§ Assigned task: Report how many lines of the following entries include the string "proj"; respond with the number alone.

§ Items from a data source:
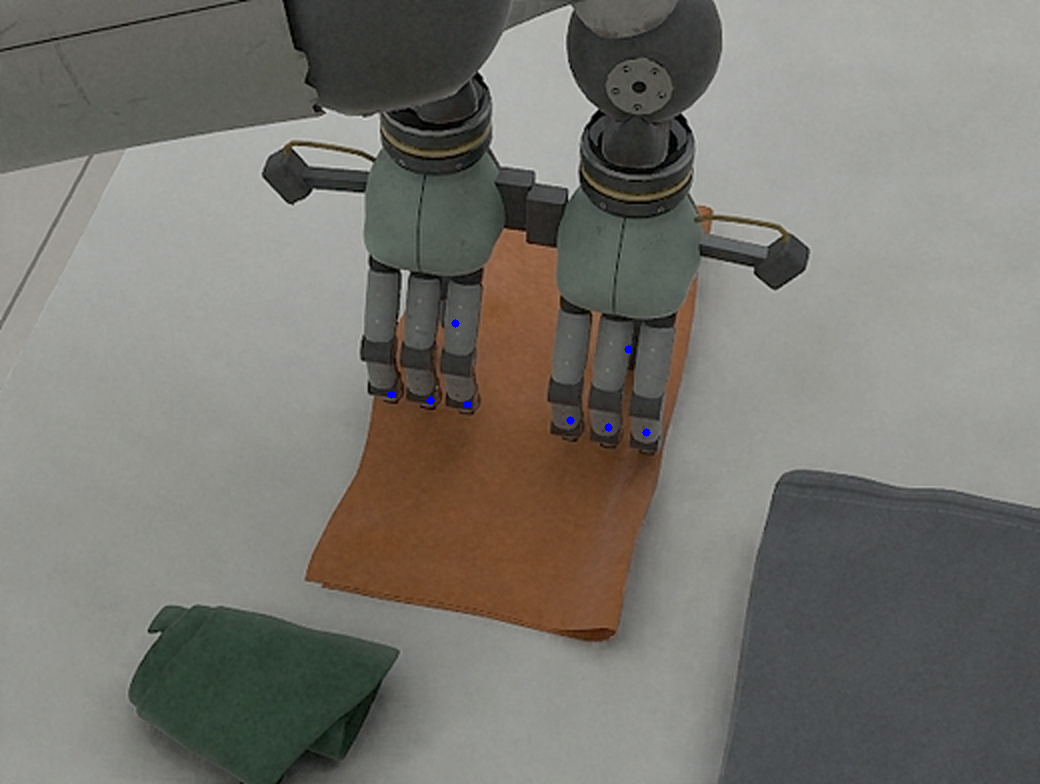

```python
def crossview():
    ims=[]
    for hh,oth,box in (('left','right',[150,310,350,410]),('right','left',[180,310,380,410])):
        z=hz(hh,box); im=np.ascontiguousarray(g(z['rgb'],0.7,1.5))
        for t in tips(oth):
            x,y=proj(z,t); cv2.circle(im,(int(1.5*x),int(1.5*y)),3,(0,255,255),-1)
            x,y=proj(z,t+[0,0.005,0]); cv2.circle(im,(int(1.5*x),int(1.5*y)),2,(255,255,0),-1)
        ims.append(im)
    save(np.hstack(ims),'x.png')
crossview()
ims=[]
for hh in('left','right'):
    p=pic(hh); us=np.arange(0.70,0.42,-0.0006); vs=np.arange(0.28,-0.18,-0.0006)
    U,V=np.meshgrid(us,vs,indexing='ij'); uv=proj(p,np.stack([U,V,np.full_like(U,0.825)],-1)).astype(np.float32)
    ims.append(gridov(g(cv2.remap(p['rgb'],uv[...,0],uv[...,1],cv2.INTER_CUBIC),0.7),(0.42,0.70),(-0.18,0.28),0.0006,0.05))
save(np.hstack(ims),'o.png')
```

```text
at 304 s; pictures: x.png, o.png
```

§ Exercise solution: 3